Tiny Parliament Leaves Tasmania Short Staffed


Following the Tasmanian election on Saturday, at which no one party won an outright majority, a coalition government between one of the state’s major parties and the Greens is now essential if the state is to be governed by a fully functioning ministry.

With its previous complement of 14 members (minus one to fill the role of Speaker), the Labor Party was barely able to form a viable ministry.

For example, when a minister left office, it was difficult to find someone with the talent and/or experience to take his or her place. This made that government even less reluctant than most to sack incompetent, disgraced or embarrassing ministers.

On top of this, there was virtually no backbench to keep ministers focused on shifts in community opinion or shifts away from party policy.

The Government had to turn to Upper House members to share the workload, but, under the archaic rules of Tasmania’s Upper House, these particular MPs experience relatively little scrutiny or electoral accountability compared to their colleagues in the Lower House.

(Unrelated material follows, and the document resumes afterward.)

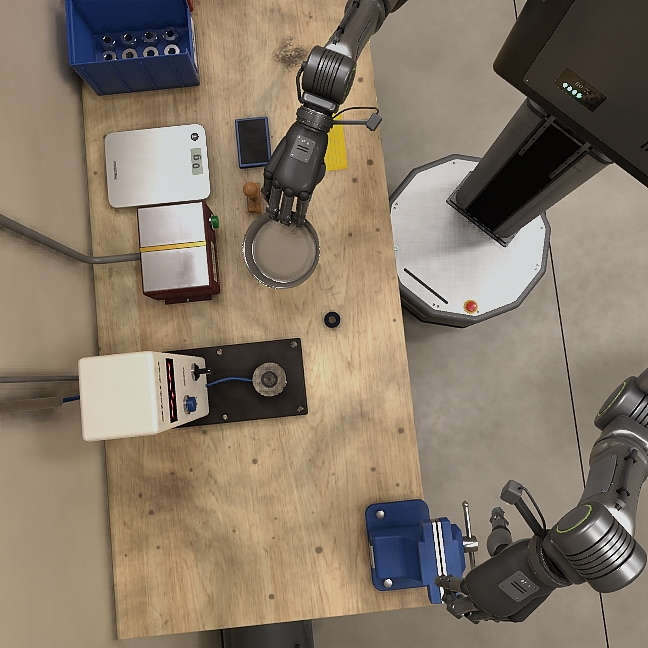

Upper House question time is a relaxed affair. It usually goes so completely unnoticed by the outside world that Upper House ministers have been invited to Lower House question time instead. Elections for the Upper House seats also slip by unnoticed. The chamber is never dissolved and never faces a general election, instead electing its members through a system of annual, rotating and highly localised electorate-by-electorate polls.

Another characteristic of the Tasmanian Upper House is that most of its members are not aligned to political parties (currently there are only three Labor Upper House MPs and one Liberal), which also limits the Chamber’s usefulness as a source of ministerial talent.

My insight into the government’s problems first came in my role as a gay rights lobbyist. Too often, ministers, overloaded with too many portfolios and huge departments, would be so tired that they were in danger of falling off their chair, or too distracted to sit still in it.

Excessive work demands meant that important decisions were either made in a rush or inordinately delayed. Inevitably many major decisions fell to unelected advisers or senior public servants who would typically opt for the safest course in the absence of guidance from their minister.

Other problems caused by this overload included the sidelining of small — but still important — portfolios such as social inclusion or women’s issues. Even more seriously, it has led to potential conflict between portfolios — for example the minister for agriculture, energy and resources should not be in charge of planning as has been the case in recent years.

Given a Government with 14 Lower House members faced the above problems, I have no doubt that it is impossible for the state to be governed by the 10 members that each of the major parties can expect to have when the state election result is finalised.

One solution would be to restore Parliament to a viable size.

In 1998 the Labor and Liberal parties collaborated to reduce the number of seats in the Lower House from 35 to 25, ostensibly to reduce costs, but actually to squeeze out the Greens.

Neither goal was achieved. The cost of high-paid ministerial minders has spiralled and the Greens are now more influential than ever.

Meanwhile the Tasmanian Government continues to look more like a local council than the administration of an entire island society, inspiring some commentators, including Greg Barns, to revive the idea of amalgamating Tasmania and Victoria — an idea many Tasmanians, including myself, find absolutely abhorrent.

In the name of better government, it’s time to restore to Tasmania a parliament large enough to do the state justice.

But even if there is the political will to do this, it will take time. Until then, the only answer for the problems I’ve outlined is for one of the major parties to form a coalition with the Greens, bringing their five members into ministerial contention.

Those powerful interests that have previously opposed any Green influence on Tasmanian economic, environmental and social policy will probably respond by declaring the Greens too radical or irresponsible to hold government posts. But surely the best way to foster responsibility and moderation among the Greens is to bring them into decision-making, not exclude them from it.

Liberal leader Will Hodgman ruled out giving Greens cabinet posts before the election, but seems to have softened his stance now that there seems to be a good chance of a Liberal government. Labor leader David Bartlett has not softened his opposition to an agreement with the Greens — I assume because he expects a Liberal-Green agreement to fall apart and that he will benefit from this.

Even Greens leader Nick McKim is coy about the issue, presumably because he wants to allay lingering fears in the electorate about the Greens having too much influence.

But the issue of a coalition government goes beyond the interests of political leaders and their parties. It is in the best interests of all Tasmanians to have a government that is large and talented enough to allow ministers to make informed, considered and accountable decisions.

In the current circumstances that can only happen if a major party and the Greens form a coalition government.